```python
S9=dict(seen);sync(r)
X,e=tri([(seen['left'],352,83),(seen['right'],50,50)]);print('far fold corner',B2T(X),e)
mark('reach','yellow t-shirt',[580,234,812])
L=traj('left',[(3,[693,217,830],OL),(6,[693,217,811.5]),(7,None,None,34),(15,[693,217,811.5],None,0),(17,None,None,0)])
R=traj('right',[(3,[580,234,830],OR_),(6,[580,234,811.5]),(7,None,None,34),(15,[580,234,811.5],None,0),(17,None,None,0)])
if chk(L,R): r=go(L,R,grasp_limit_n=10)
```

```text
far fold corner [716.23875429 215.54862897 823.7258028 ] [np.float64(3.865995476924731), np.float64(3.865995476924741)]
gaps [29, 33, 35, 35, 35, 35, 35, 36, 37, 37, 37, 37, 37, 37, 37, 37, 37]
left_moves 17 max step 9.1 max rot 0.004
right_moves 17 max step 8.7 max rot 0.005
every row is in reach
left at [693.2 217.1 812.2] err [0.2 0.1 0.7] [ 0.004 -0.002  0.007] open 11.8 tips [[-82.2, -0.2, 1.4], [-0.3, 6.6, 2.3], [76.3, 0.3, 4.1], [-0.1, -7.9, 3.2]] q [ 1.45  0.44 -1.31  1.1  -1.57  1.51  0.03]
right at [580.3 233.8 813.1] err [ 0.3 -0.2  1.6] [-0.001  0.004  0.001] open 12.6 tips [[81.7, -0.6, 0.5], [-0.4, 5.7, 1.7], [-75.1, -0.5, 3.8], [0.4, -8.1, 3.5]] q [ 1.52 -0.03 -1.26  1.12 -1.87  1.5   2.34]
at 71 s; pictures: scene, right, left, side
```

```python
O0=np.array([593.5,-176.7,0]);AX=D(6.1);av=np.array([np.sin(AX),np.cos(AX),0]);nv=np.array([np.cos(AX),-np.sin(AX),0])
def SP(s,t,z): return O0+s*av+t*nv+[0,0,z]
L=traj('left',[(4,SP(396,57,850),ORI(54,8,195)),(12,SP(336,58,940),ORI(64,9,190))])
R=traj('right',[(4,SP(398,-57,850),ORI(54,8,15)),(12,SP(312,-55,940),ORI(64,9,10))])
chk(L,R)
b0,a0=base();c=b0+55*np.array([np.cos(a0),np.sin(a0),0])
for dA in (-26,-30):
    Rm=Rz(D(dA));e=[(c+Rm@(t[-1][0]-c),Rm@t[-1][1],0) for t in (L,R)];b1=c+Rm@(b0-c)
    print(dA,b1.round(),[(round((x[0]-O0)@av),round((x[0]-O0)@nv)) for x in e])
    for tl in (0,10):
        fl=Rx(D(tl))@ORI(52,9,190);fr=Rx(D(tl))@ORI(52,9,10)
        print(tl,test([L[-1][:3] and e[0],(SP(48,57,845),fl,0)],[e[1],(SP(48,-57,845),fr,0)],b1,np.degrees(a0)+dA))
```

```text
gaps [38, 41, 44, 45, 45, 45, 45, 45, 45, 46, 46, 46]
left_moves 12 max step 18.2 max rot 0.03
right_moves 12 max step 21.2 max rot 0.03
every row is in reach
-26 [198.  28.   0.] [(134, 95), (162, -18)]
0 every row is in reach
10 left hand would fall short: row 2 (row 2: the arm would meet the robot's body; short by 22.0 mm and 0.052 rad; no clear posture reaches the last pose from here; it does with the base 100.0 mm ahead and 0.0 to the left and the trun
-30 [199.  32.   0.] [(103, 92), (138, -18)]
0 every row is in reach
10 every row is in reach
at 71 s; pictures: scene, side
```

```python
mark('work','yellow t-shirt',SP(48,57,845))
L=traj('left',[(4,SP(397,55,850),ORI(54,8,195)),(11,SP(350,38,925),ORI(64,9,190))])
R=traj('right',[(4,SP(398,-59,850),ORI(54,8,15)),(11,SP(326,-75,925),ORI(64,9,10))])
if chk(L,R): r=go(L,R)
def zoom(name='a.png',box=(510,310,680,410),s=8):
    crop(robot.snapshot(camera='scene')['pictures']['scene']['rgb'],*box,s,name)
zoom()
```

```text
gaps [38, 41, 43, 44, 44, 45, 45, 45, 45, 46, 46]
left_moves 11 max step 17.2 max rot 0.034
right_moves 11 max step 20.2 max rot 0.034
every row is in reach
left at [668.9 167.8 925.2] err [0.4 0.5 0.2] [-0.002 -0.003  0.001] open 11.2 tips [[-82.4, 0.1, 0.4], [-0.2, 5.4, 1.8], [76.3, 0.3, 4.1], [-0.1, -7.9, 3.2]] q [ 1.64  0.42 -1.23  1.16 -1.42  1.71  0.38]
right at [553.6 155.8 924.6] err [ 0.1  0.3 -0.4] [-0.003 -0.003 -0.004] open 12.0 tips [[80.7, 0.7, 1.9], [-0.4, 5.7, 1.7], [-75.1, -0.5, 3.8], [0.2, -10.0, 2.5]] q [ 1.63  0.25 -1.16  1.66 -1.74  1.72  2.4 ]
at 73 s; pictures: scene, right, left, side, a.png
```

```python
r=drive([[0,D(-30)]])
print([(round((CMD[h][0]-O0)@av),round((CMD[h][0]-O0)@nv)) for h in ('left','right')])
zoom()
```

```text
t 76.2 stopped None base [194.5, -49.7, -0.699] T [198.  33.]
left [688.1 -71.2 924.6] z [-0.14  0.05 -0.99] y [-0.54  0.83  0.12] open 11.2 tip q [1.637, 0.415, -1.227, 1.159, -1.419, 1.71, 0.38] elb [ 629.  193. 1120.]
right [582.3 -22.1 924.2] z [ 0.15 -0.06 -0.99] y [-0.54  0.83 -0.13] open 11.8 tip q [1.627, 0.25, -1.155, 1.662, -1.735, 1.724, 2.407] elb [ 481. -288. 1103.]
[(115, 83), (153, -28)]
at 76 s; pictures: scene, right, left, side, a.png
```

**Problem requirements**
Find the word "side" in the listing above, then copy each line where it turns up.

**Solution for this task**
at 71 s; pictures: scene, right, left, side
at 71 s; pictures: scene, side
at 73 s; pictures: scene, right, left, side, a.png
at 76 s; pictures: scene, right, left, side, a.png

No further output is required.